The human eye takes centre stage in the final few chapters. With its 3-megapixel colour camera(cones) and 120 megapixel light detectors(rods), it can respond to changing ambient light levels and even alter the spectral response of the human eye. I’ve always wondered why, for example, many older glasses I’ve viewed through have a yellow tint. In discussing the differences between regular BaK4 and BK7 glass versus their HT equivalents, for example, companies like Zeiss have been able to increase the transmittance at blue wavelengths which helps in low light observations when the human eye becomes more responsive to shorter wavelengths (so called scotopic vision).
Sections 8.2 through 8.4 discuss the interesting topic of binocular efficiency and dim target detection as well as the factors – magnification, aperture, exit pupil and eye pupil size – that determine the outcomes in broad daylight, twilight and under darkness. Magnification alone determines efficiency in daylight, but the situation becomes far more complicated during twilight and full darkness, enabling binocular enthusiasts to experimentally determine the relative importance of these factors in target resolution and detection.
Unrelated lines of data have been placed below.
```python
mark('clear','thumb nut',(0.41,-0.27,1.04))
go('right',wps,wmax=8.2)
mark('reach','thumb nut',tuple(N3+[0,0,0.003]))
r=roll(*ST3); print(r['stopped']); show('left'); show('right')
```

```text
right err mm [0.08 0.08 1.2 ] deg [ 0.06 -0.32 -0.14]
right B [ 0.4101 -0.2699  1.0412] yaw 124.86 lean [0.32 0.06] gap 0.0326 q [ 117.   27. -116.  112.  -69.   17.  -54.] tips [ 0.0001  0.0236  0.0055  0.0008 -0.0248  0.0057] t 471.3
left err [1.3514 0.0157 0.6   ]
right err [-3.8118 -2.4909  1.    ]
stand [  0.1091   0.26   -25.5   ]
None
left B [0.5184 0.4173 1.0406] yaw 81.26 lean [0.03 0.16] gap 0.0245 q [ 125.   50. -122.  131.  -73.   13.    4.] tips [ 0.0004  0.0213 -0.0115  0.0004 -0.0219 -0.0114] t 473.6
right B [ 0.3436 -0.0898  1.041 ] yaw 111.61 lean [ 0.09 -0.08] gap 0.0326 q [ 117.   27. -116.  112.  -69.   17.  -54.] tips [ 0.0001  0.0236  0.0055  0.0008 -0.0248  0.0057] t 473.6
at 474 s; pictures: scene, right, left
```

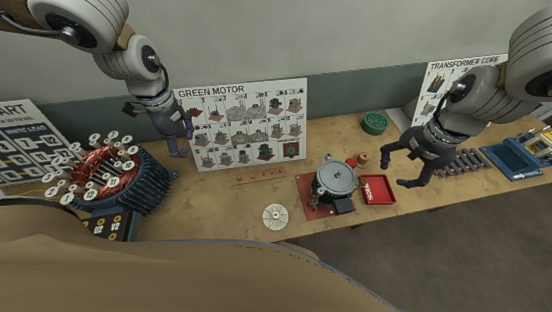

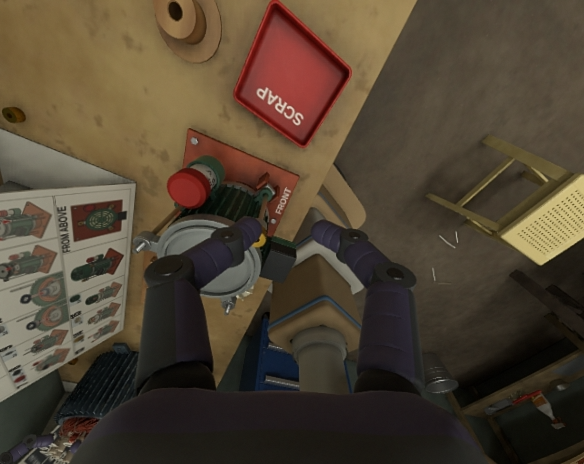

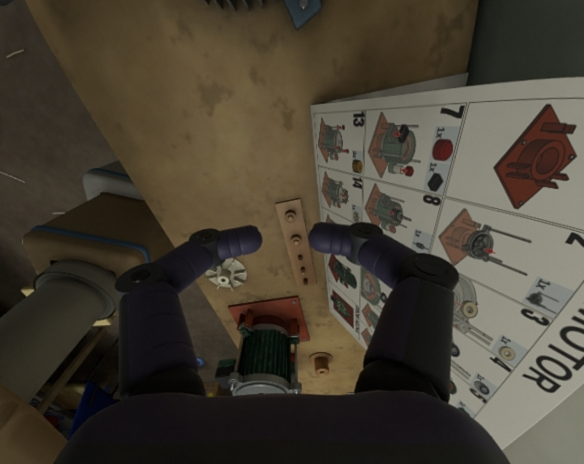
Indeed, I’m currently busy comparing and contrasting my two main binoculars – the 8 x 30 and 10 x 35 Nikon EII – with their similar light transmission and exit pupil size – under twilight and true darkness based on Holger’s analysis, to determine if these predictions are validated.
Section 8.7 offers an excellent overview of atmospheric scattering and I really like how the author brings some basic physics such as Rayleigh scattering into the mix. Later in chapter 9, he discusses colour bias in binocular images, explaining why many binoculars having a so-called warm tone exhibit better contrast by (Rayleigh)scattering shorter wavelengths of visible light. On the contrary, he also explains why instruments delivering a cool colour tone are often better for low light work, when the eye becomes increasingly sensitive to shorter wavebands.
These are but a few invaluable nuggets of information presented in this book. The reader will note that much of this surmising is not just based in optical theory but derives from the rich storehouse of practical experience with many fine binoculars he has amassed over the decades. In short, The Binocular Handbook will prove invaluable to keen binocular enthusiasts eager to determine the best instruments to use in their arsenal, with the author gently encouraging active experimentation under real life conditions. Like most good books, it raises more interesting questions than it answers, but rest assured, there is enough content in this timely volume that will keep you thinking and looking for years to come.